Please remind me what happened, what caused his injury. my brother was 17 when he was riding his bicycle and had a very similar issue, he did not require surgery but was in rehab and did have to learn to walk again. three years later he was again hit by a car and had tramatic brain injury. he never woke up this time and we knew instantly he would not. he did have this surgery. we (mostly my mom) has had the privalege of staying in touch with most of the people who recieved his vital organs when we donated them.

Jo said...

Even though I know he ends up ok, I still can't wait for the next part!!!

Rachel said...

Oooh - those To Be Continueds are just plain mean (just kidding). So glad I know the ending - but the story is such an AMAZING God story - love it!

Tricia said...

I am sitting here with tears streaming down my face. Earlier this evening, my Butterfly asked if she could read your blog. I said yes, thinking that, even though I hadn't completely read through it, any blog that I turn my music off to listen to theirs must be good.

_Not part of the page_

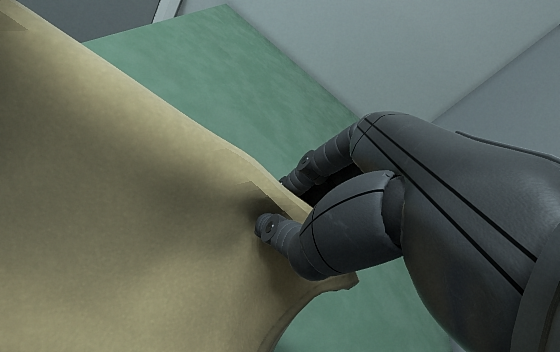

She called into the kitchen, "MOM! Gavin's husband has a brain injury!" I knew she was talking about Gavin's dad and let the slip go. Reading about him being OK gave her hope that she will eventually be 100% better. It also stressed her, somehow in an unexplainable TBI kind of way, so I made her quit reading for the day. Her initial injury was no where near as bad. I guess I don't even really know what I am trying to say. Your blog had already touched my heart and I was praying for your family. Thank you.